Veja — O senhor está com medo de morrer?

DARCY RIBEIRO — Não. Fugi do hospital para viver mais. Parece uma repetição do que aconteceu anos atrás quando, no exílio, descobri que tinha um câncer no pulmão. Os médicos me desenganaram e me deram só seis meses de vida. Agora, diagnosticaram um câncer na próstata, mas eles mesmos garantem que a sobrevida nesses casos é longa, dez anos, apesar da metástase. O problema maior foi uma pneumonia que eu peguei porque estava com as defesas imunológicas baixas em função da quimioterapia. Só não corro o risco de morrer de pneumonia dupla porque só tenho um pulmão.

Veja — Mas por que o senhor fugiu?

DARCY RIBEIRO — Passei 21 dias dopado. Não agüentava mais. Fiquei na sala da UTI com tubo no nariz, tubo na traquéia sangue, soro, gente chorando, gente gemendo. Um horror total. Disse ao médico que, se ele não me desse alta, eu iria embora. Ele não podia fazer isso, pois estava e estou em tratamento. Então, decidi fugir. Disse ao médico que ia passar o dia em casa e voltava. Um amigo me ajudou a arrumar uma cadeira de rodas e fui embora. O médico acabou reagindo muito bem, e disse que já esperava por isso.

Veja — Não é arriscado?

DARCY RIBEIRO — Aqui fica o espaço que eu mais gosto, a casa que o Niemeyer desenhou para min. De qualquer parte da casa, deitado ou sentado, você vê o mar. E é onde eu posso trabalhar tranqüilamente. Eu precisava acabar o livro A Gestação do Brasil. Há trinta anos que estou escrevendo esse livro. Estava angustiado e pensei: tenho de escrever esse livro antes de morrer. E já acabei. São 400 páginas. Dentro de uma semana, já estará pronto. Ele já estava em grande parte escrito, mas era preciso acertar as idéias.

Veja — Qual é a idéia central desse livro?

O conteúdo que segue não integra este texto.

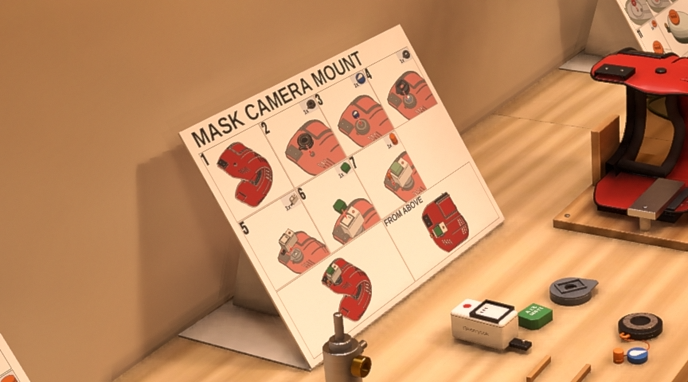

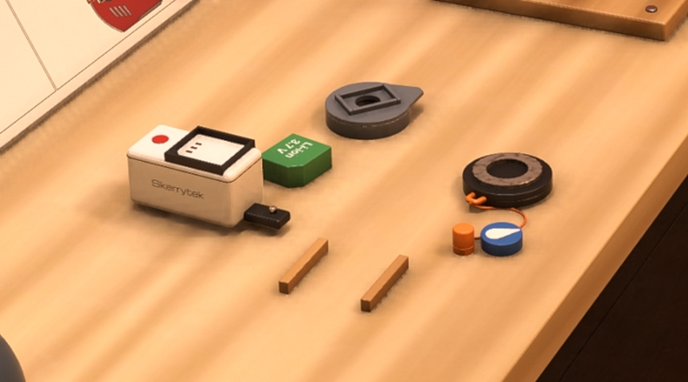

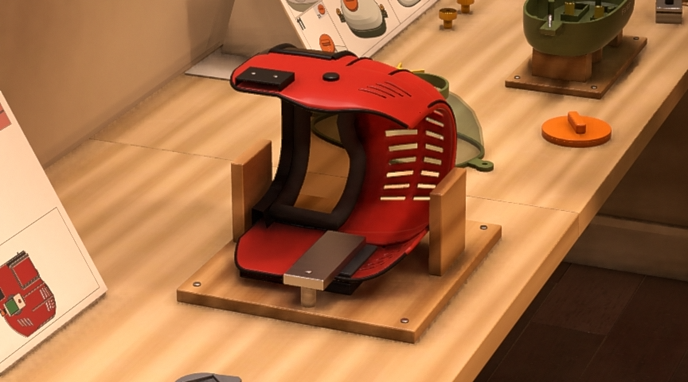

DARCY RIBEIRO — Minha vontade era mostrar como se gestou o povo brasileiro, como se juntarem índios, portugueses, franceses, negros, criando aqui uma população enorme falando tupi-guarani. Mostro, por exemplo, que foi o negro que civilizou o Brasil. Isso aconteceu porque os negros não tinham uma língua comum, cada um vinha de um lugar diferente na África, e então eles foram obrigados a aprender o português e difundi-lo.

Veja — Como o senhor define o Brasil?

DARCY RIBEIRO — O Brasil é a melhor província e o melhor povo do mundo para fazer um país. Mas é muito difícil. É muito fácil fazer uma Austrália. Basta caçar uns ingleses e holandeses, jogar no mato e mandar matar os índios e pedir que repitam a paisagem inglesa. No caso do Brasil, não. É a partir de 6 milhões de índios desfeitos, 12 milhões de negros desafricanizados e a partir de uns poucos milhares de portugueses que se refaz um povo, um gênero novo de gente que nunca existiu. Gente que procura sua vez, tem enormes potencialidades mas que ainda não encontrou o seu destino.

Veja — Se essas potencialidades são tão grandes, por que temos tantas dificuldades?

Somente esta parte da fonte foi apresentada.